De laberintos, recuerdos y preguntas sin respuesta
De laberintos, recuerdos y preguntas sin respuesta
Llevo más
de tres semanas pensando en esta entrada del blog, sin decidirme a escribirla,
un poco rehuyéndole, un poco dándoles tiempo a las ideas y a los sentimientos
de que se acomoden y se asienten lo mejor posible.
No sé
tú, pero yo tengo ciertos temas recurrentes, en los que siempre pienso, por
épocas más, por otras menos, pero a los
que siempre vuelvo. Se sienten a veces como laberintos internos de los cuales puede
parecer muy difícil, si no es que imposible salir. Por cosas que he leído o
comentado con algunas personas, me parece que se trata de un asunto que se da
más comúnmente en gente introvertida, que tiende a pensarlo todo una y otra vez.
Uno de
mis temas recurrentes, casi obsesivos, es el del mal, específicamente el Mal, con mayúscula.
Una
cosa son los acontecimientos difíciles, dolorosos, incluso a veces trágicos por
los que puede pasar una persona a lo largo de su vida, como por ejemplo, un
divorcio, quedarse sin trabajo, tener broncas de dinero, enfermarse, luchar con
temas de identidad o de falta de
autoestima, perder a un ser querido o al amor de su vida, ser traicionado o
profundamente decepcionado por familiares, amigos u otras personas cercanas, verse
en la necesidad de huir de su tierra natal, perderlo todo en alguna catástrofe
natural, etc.
Por más
terribles que puedan ser estas situaciones, no me cuesta trabajo entenderlas
como parte intrínseca de la vida.
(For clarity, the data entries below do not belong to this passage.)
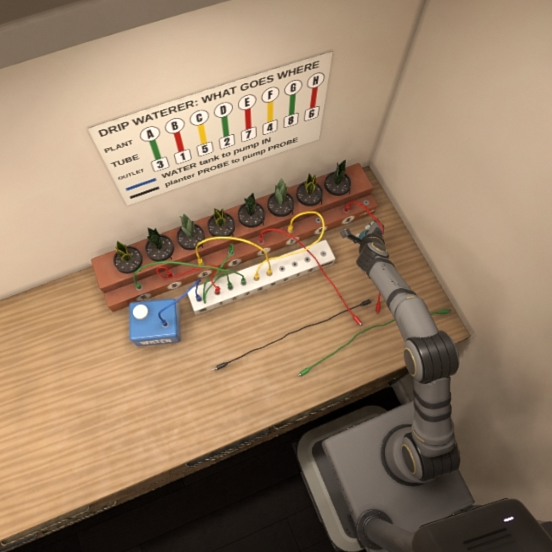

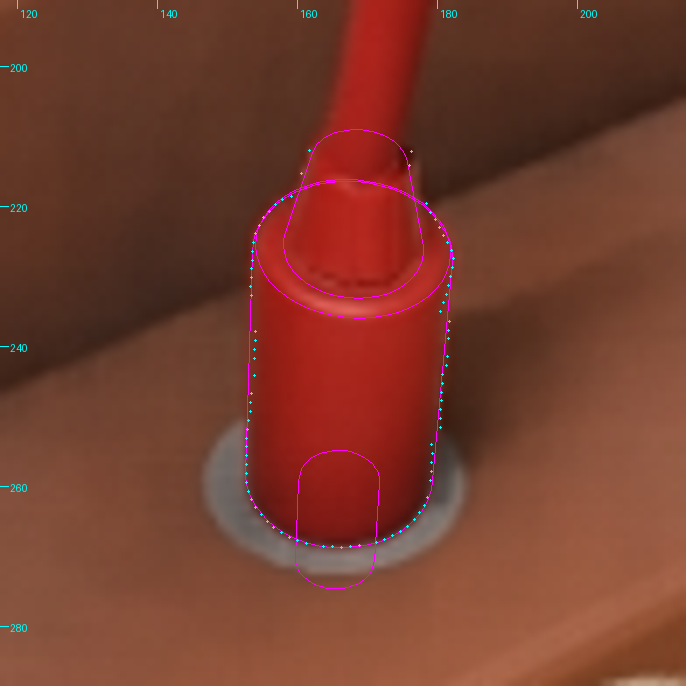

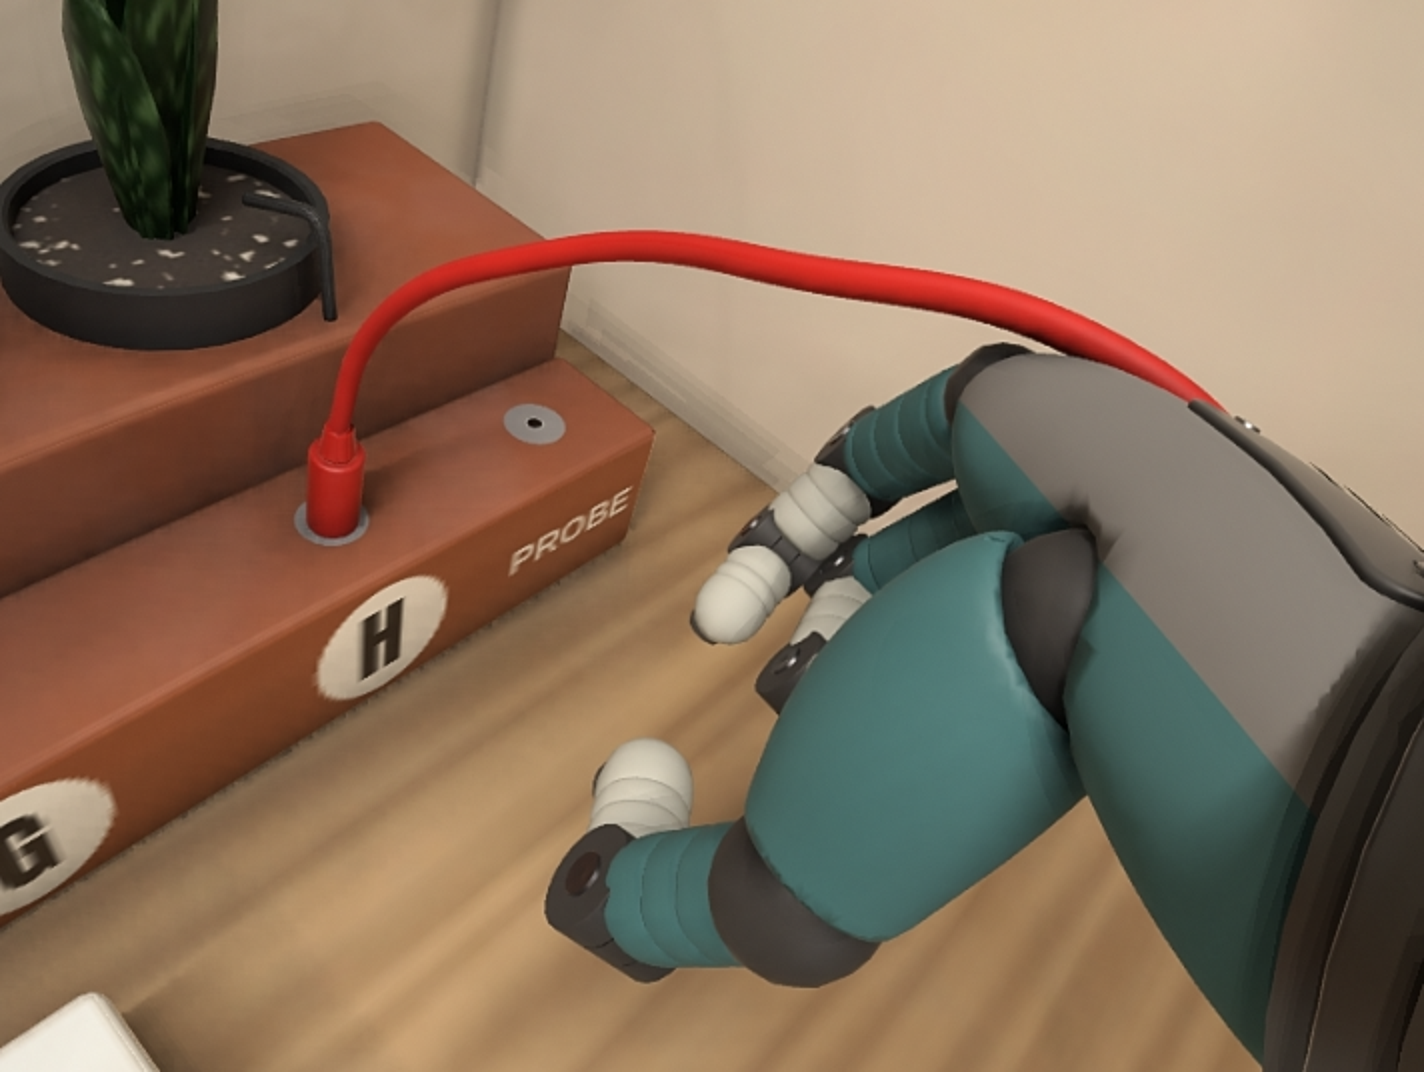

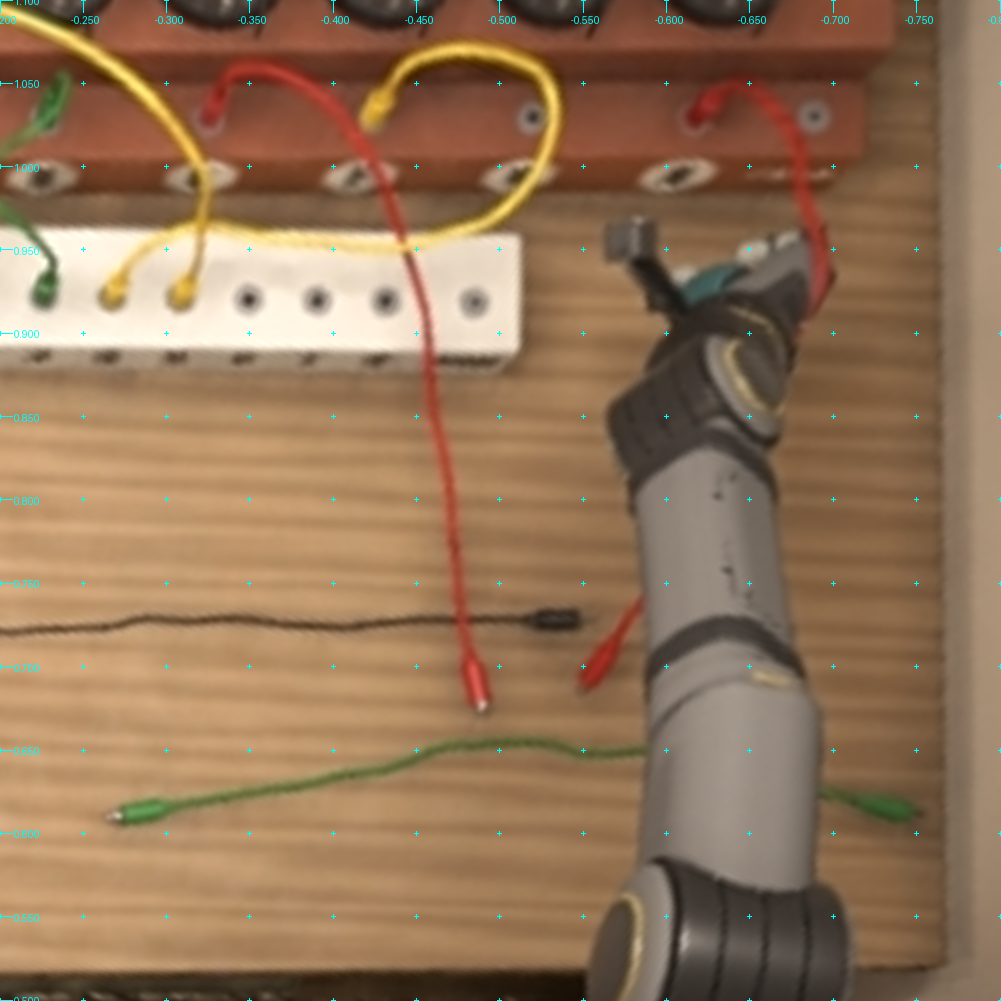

Dichas circunstancias no sólo se pueden llegar
a superar en varios casos, sino que incluso abren la posibilidad de que quienes
pasan por ellas, tengan aprendizajes
importantísimos, generen nuevas y mejores estrategias para seguir adelante y
enfrentar dificultades futuras, así como
de que se creen nuevos lazos de amor y de
solidaridad entre las personas y surjan rumbos hasta ese momento inimaginables.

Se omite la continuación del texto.